Histamin intoleransı ile birlikte bağırsak problemi ve/veya alerjisini olan hastaların bu tarz hazır ve paketli besinleri mümkün mertebe tüketmemeleri gerekiyor. 

Kitapta detaylarıyla anlattığınız histamin intoleransıyla başa çıkmak için gereken genel yol haritasıyla ilgili neler söylebilirsiniz? 

Öncelikle farkına varmak gerekiyor. Bunun için de besin günlüğü tutmayı öneriyorum. Ardından mayalı ve fermente besinleri kesmek, glüten , inek sütü ve işlenmiş/beklemiş domates ürünlerini (salça, ketçap, kurutulmuş gibi) azaltmak, mayalı alkollü içecek içmemek gerekiyor. Yenilen balığın çok çok çok taze olması önemli. 

Besinlerin içindeki histamin oluşumunun önüne geçebilmek ve artışını engellemek için gıdaların saklama ve pişirilmesiyle ilgili nelere dikkat etmeliyiz? 

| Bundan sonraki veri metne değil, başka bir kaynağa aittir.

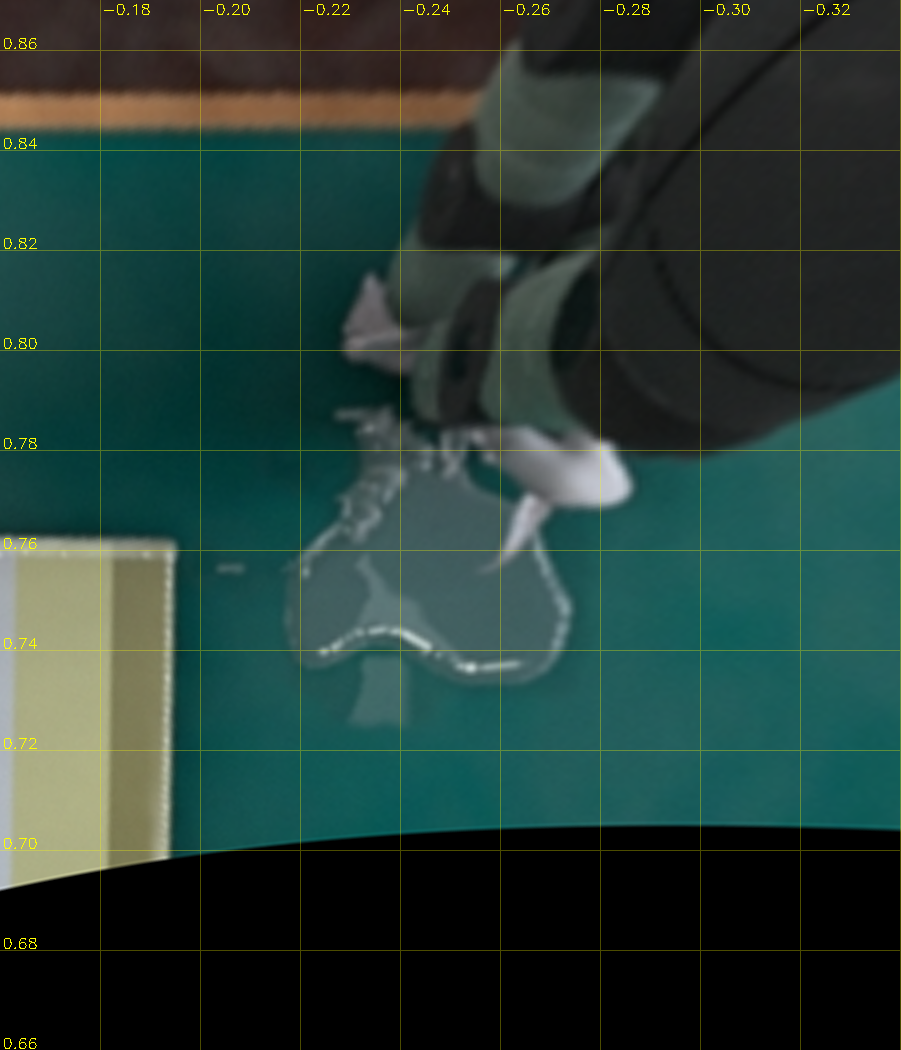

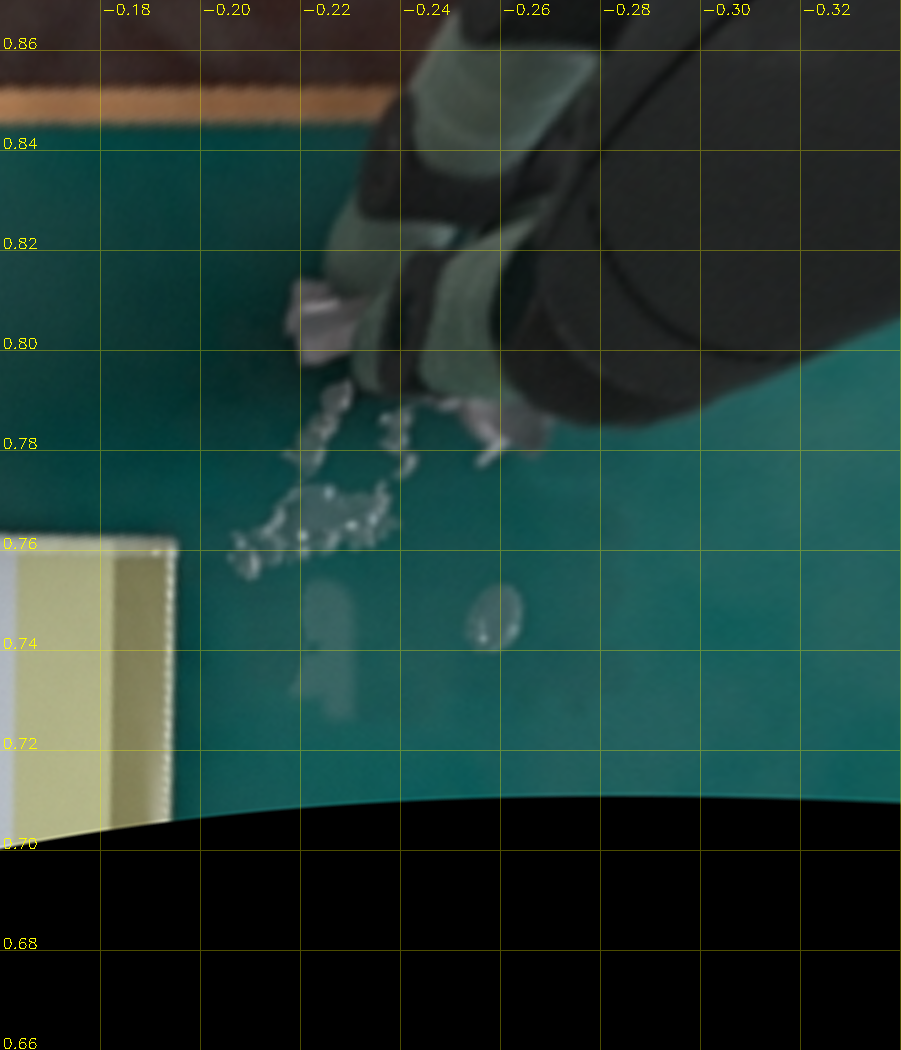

Tazelik çok çok önemli. Sebze olsun, balık olsun, etinden meyvesine tüm besinler taze olmalı. Yemekleri pişirdikten sonra o gün veya en geç ertesi gün tüketemiyorsak dondurularak saklanmalı. Kuru yemişler, kuru meyveler ve unlar dolapta saklanmalı. 

Histamin intoleransı genetik midir? Bu sendrom ile alerjik hastalıklar, migren, bağırsak hastalıkları arasında nasıl bir ilişki var? 

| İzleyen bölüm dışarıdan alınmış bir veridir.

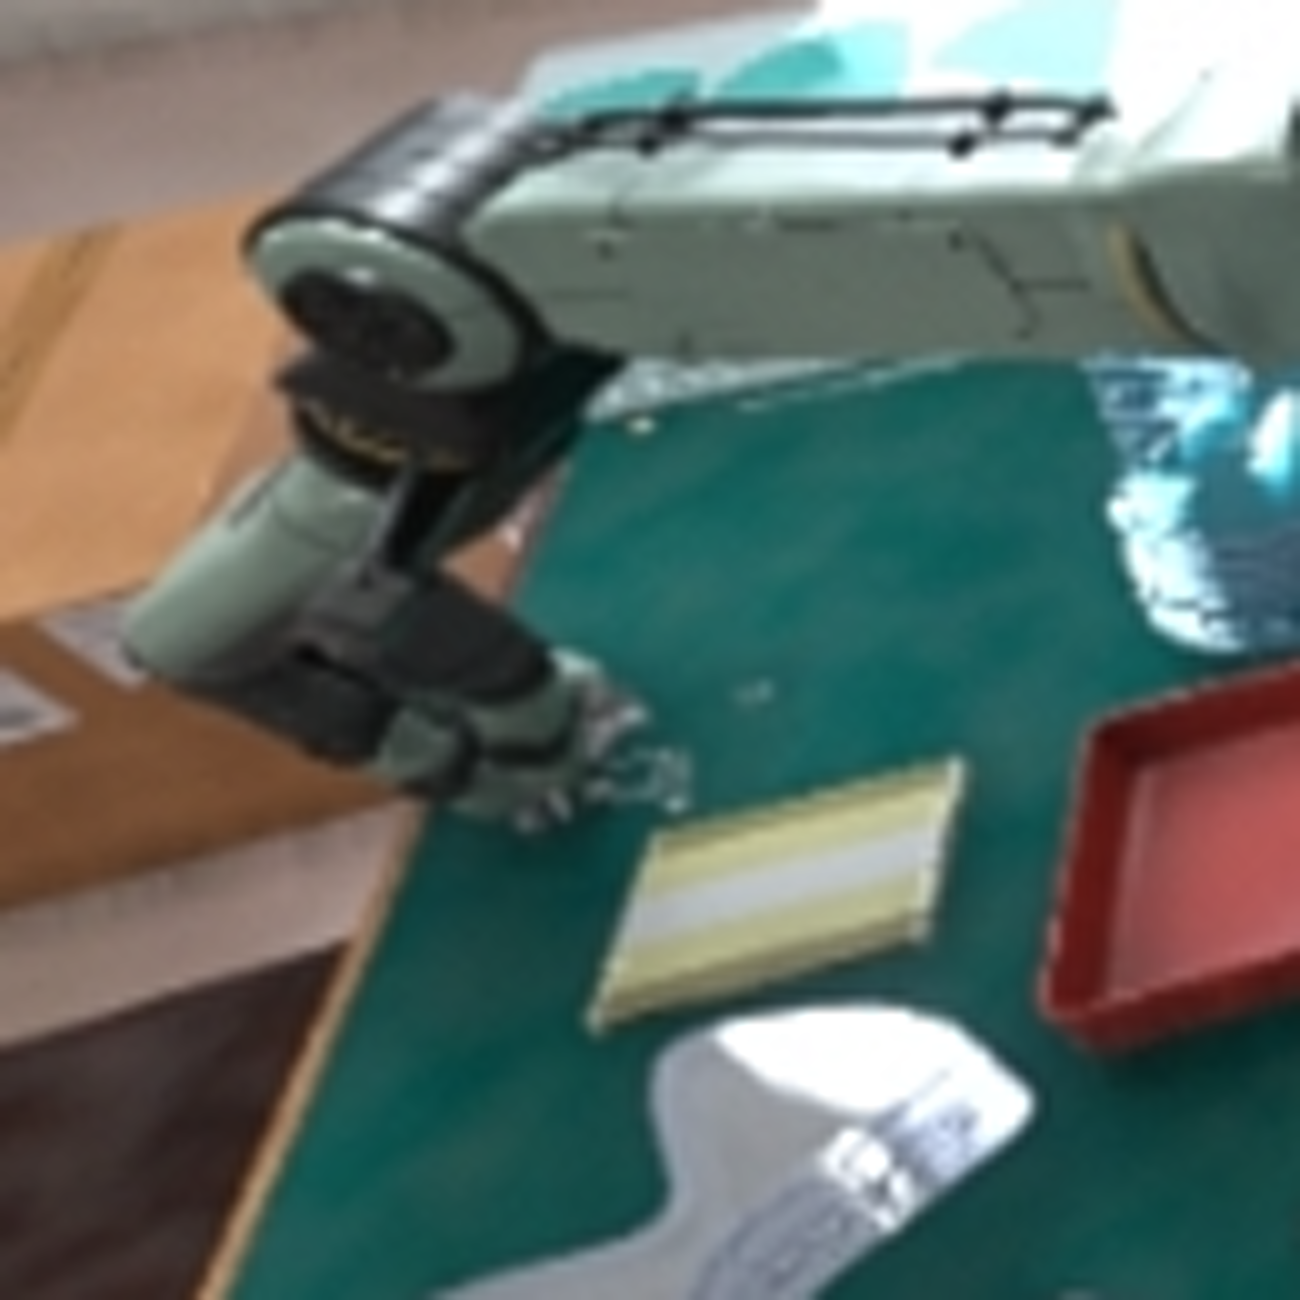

Her hastada değilse de bazı hastalarda ailevi geçiş/yatkınlık görebiliyor. Onun dışında çölyak hastalığı biliyorsunuz genetik geçiş gösteren bir hastalık; yine alerji ve astımda da çölyak hastalığı gibi olmasa da genetik yatkınlık görülebiliyor. 

Artık neredeyse tüm hastalıklar bağırsak sağlığı ile ilişkilendiriliyor. O yüzden bağırsak sağlığını veya bağırsak bakterilerinin sağlığını bozan her türlü hastalık histamin intoleransına neden olabiliyor. Öte yandan bağırsak sağlığının bozulması ile kötüleşen alerjik hastalar da vücutta artan histamin düzeyleri, histamin intoleransı bulgularını artırabiliyor. 

Histamin intoleransı teşhisi konan konmayan herkes için genel olarak sağlıklı yaşam önerilerinizi öğrenebilir miyiz? Beslenme dışında ne gibi alışkanlıkları hayatımıza dahil etmemizi önerirsiniz? 

Beslenme için yukarıda bahsettiğimiz Batı tipi beslenmeyi mümkün mertebe sıfırlamak, beraberinde de sebze ve balık tüketimini artırmak önemli. Beslenme dışında, en az beslenme kadar önemli olan bir faktör hareket ve düzenli egzersiz. 

Son olarak da stres tüm hastalıkların bulgularını artırabildiği gibi histamin intoleransı bulgularını da belirgin olarak artırabiliyor. O nedenle stresle baş etmek, bunun için ya yardım almak ya da beraberinde stresle baş etmeyi kolaylaştıracak yoga, meditasyon ve düzenli egzersiz yapmak çok önemli.